Marx and Woman (was Re: Gender & Free Speech)

Sun Mar 26 14:34:08 PST 2000

In a message dated 00-03-26 06:46:38 EST, you write:

<< Justin wrote:

What makes abortion hard is that if

>we want to say it is OK to kill fetuses, it is difficult to avoid commiting

>ourselves to principles that would appear to make it OK to kill newborn


> Should logic be the arbiter of morality, however?

As opposed to what, God?

><The threshold of

personhood has been historically determined, and it cannot be determined


Oh, history. So we should just accept whatever local consensus obtains hereabout? Now you sound like Rorty as hsi worst.

>Why should this fact be unacceptable to a philosopher? Singer

says that "a location of a being -- inside or outside the womb -- should

not make that much difference to the wrongness of killing it" (_Practical

Ethics_ 139), but he never explains _why_ it shouldn't.

Umm, because the thing has pretty much the same intrinsic properties whichever side of cervix it is on at around time of delivery.

> We have to draw a

line somewhere, so why not here? Certainly, birth is a clearer, more

visible, & more commonly accepted threshold than Singer's alternative

(non-personhood for newborns for the period of 28 days after birth).

Sure, and we can day we draw the line there for those reasons, but it does leave a nagging wowrry that if we say late term abortion is OK we are effetiverly OKing infanticide.

> BTW,

in such statements as the one quoted above, Singer reduces a woman's body

to a "location." Even though Singer is pro-choice, he never considers

abortion as a right necessary for women to gain personhood on a par with


This pushes you to the Judith Thompson line, abortion is all right even if fetuses are 100% people from the get go. Unfortunately, her argument depends on the proposition taht no one hasa right to demand the means of life from another. That is not acceptable to socialists. So, what are you gonna give up--socialism, feminism, or rights to life for babies? You see what I meam about the issue being hard?

> Marxists & feminists, however, cannot assume a perspective on

abortion that reduces women to "locations" and fails to consider the

effects of reproductive politics on gender oppression.

If late term fetuses are people, then their rights to life are more important tahn women's rights to be free of gender oppression. Otherwise a woman could kill anyone whose existence or behavior oppressed her. Suresly this houold be obvious.

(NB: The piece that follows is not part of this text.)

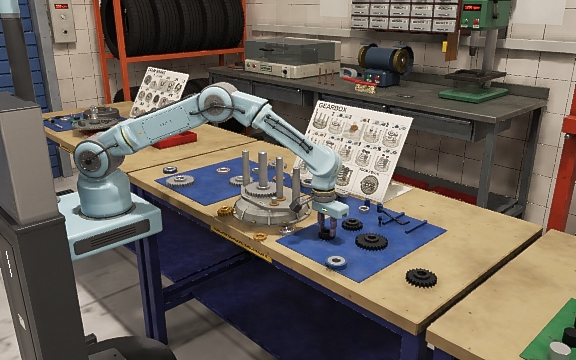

> Moralizing an issue has a consequence of making it seem like a matter of

private choice & responsibility. Why not politicize it (= make it a

question of social relations)?

Why not both? Anyway, I am not interested in sating, Bad woman, you had an abortion, or Good woman, to exercised your choice. I am interestedin having the politics I support squarew ith the morally right thing to do.

> Also, based upon the logic of

your argument, it seems to me that there is no plausible justification for

making X a moral issue while leaving Y a non-moral one. However,

moralizing anything & everything is impossible; if everything is moral and

equally so, nothing really is.

Huh? I don't get it. Utilitarians _do_ moralize all actions, so it is not impossible ot empty to do so. I am not a utilitarian, but like them I think some issues don't present interesting moral questions, like whether I should eat green beans or carrots tonight. Abortion comes moralized because if you are sentirent and thinka bout it at all, all these questions arise. You can willfully avoid them, but that does not mean they will go away.

>No. "Free thought" protects disagreement, but I think that views are to be

>defended because we think they are true, which means that it would be an

>error to adopt a contrary view, hwoever supple and dialectical. Of course we

>don't know the true views for sure, which is part of the raeson that we never

>get rid of disagreement.

>Sometimes we do. Nowadays, no one believes in geocentrism. What's

politically important must be which disagreements should be tolerated.

No one? There are flat earthers. Hell, therea re probably millions of poor uneduacted people who are geocentrsits. iw ould not, however, want to ban the view even if there are only a few of them. Your last sentence is utterly chilling. Why not assume as the norm that ll disagreementys are to be tolerated?

> Well, there is a historical reason why in ancient Greece there was a

near-universal consensus that slavery was not wrong, while the same

consensus did not obtain in America. First of all, slavery in ancient

Greece was not the same as modern American slavery.

Some of it was worse. Your point?

> Surely you can have burning moral indignation without being committed to a

belief in the existence of transhistorical standards of justice?


Yes, but I don't see why I should go out of my way to find an excuse for saying that slavery might be right in the appropriate circumstances or a suitable point of view. That's what rejection of "transhistorical standards of justice" amounts to, okaying slavery from some point of view. Why does taht have anything to recommend it?